Sharon Inouye, a Harvard Medical School professor of medicine and an author of the JAMA study, told CQ Roll Call that a lack of inclusion could make it harder to know if seniors are getting the right vaccine dosage or face increased risk of adverse side effects. 

 

Inouye and her co-authors acknowledged that some exclusions are appropriate to protect older adults, but said that generally, researchers need to avoid restrictions that could exclude mostly healthy older adults, like having high blood pressure or requiring communications with researchers via text messages. 

Inouye, also a geriatrician at Hebrew SeniorLife, a Boston-based geriatric care provider, worries that in the rush to develop vaccines and treatments, some companies or researchers simply find it easier to exclude older adults.  

When conducting studies in nursing homes, she said, “we deliver educational materials, we hold talks with the staff, we hold talks with the patients, and their families, and we have hotlines set up to get your questions answered, and I just don’t know if all of those steps are being done.”

Pfizer may have more seniors than many trials, since it reported that nearly half of its U.S. participants are between the ages of 56 and 85. 

But without a more specific breakdown, it’s hard to conclude much from that statistic, given the wide gaps in health status between people in their 50s and people in their 80s, said Inouye.

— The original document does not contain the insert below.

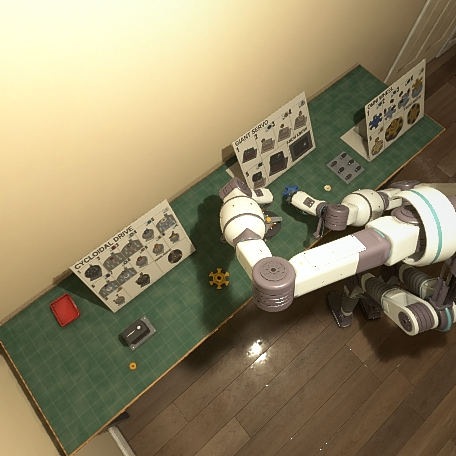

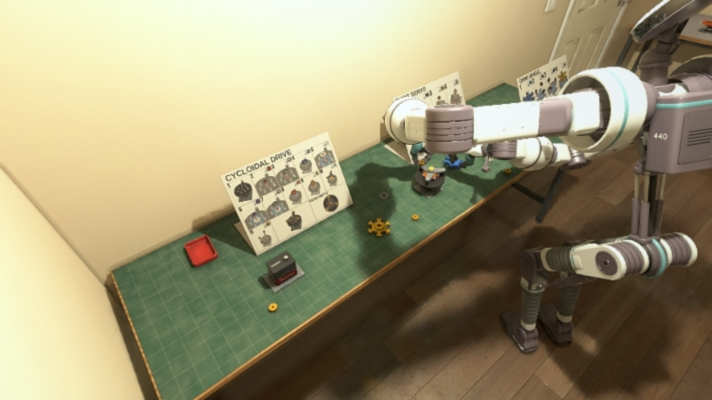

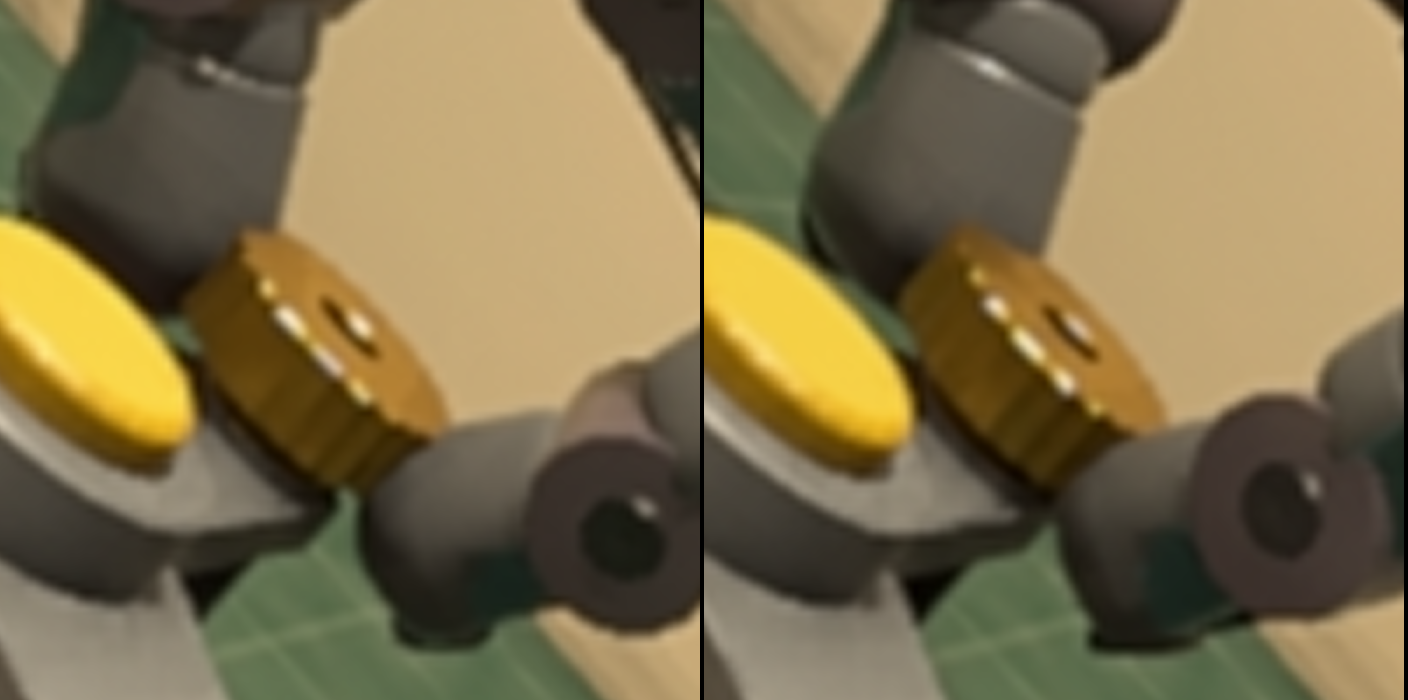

Another recent report examined six U.S.-based trials of two drugs that have been studied as potential COVID-19 treatments: remdesivir and hydroxychloroquine. Among the studies that reported race and ethnicity, in most cases they did not represent the ethnic makeup of the cities where they were conducted. In a Minneapolis-based study, Black participants were 5 percent of the study population versus 33 percent of cases, and Hispanics were 5 percent of the study compared to 28 percent of cases.

Consequences of distrust

The lack of representation could have repercussions once a vaccine is approved. A significant portion of Black Americans already say they wouldn’t take an approved vaccine, according to a recent poll from the Kaiser Family Foundation and news outlet The Undefeated. The poll found that roughly 50 percent of Black Americans said they likely wouldn’t get a COVID-19 vaccine, even if it was free and determined to be safe, compared to 37 percent of Hispanics and 33 percent of whites. Roughly two-thirds of Black respondents said they weren’t confident that the development process takes the needs of Black people into account.

If large numbers of Americans refuse to take a vaccine, that could prevent immunity among the population from building and allow the coronavirus’ spread to continue longer.

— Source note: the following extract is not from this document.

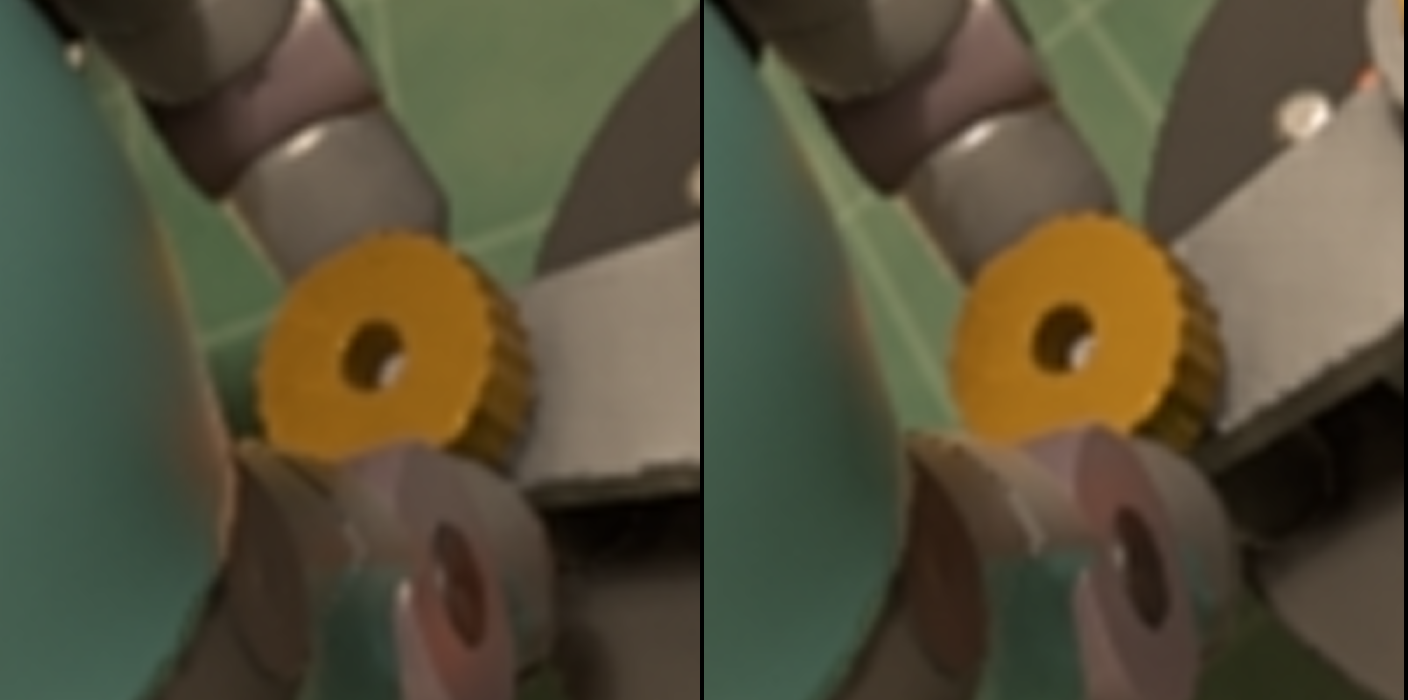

Researchers are trying to address a lack of diversity but experts say it will take time.  

Stephaun Wallace, director of external relations for a network trying to recruit patients for COVID-19 trials at Seattle’s Fred Hutchinson Cancer Research Institute, said outreach to underrepresented communities, partnerships with trusted community groups, culturally-sensitive staff and welcoming and accessible trial sites are important. But he said it will also take more commitment to reckon with the reasons for the distrust, like historical instances of research abuses involving Black participants. He also said it’s important to have more representation among the people conducting the research. 

“I don’t imagine that this process will happen overnight by any stretch of the imagination,” he said. So far, among the 430,000 volunteers who volunteered to participate in a clinical trial through the Fred Hutch network, just 11 percent identify as Black/African American or Latino. 

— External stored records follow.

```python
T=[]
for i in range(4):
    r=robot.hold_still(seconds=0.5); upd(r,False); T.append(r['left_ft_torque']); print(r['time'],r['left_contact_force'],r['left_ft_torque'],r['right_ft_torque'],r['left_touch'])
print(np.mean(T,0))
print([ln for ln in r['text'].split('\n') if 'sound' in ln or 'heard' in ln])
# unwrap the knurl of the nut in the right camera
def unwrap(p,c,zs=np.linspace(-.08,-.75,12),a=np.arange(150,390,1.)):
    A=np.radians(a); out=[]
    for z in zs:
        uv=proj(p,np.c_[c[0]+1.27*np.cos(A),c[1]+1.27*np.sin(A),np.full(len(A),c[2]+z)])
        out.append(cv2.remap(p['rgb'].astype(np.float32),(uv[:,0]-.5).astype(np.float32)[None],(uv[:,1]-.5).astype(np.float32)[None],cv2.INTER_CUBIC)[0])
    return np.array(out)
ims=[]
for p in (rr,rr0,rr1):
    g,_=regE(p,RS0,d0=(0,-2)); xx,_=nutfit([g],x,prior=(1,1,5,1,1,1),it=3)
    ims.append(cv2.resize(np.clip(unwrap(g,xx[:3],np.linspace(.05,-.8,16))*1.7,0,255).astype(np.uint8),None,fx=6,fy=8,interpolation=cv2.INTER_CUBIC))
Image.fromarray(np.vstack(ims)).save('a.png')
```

Congress in recent years took steps to try to promote trial diversity through the National Institutes of Health, where grantees are generally required to try to have representative participants. The agency also has sought to promote younger and more diverse groups of researchers. 

But Ellie Dehoney, vice president of policy and advocacy at Research!America, a nonprofit that advocates for health research funding, said it’s important to respect the reasons that groups distrust the health system— including how the COVID-19 response might have sown added distrust. 

“One of those reasons is that the response to these awful disparities in death rates, particularly, came so slowly,” she said.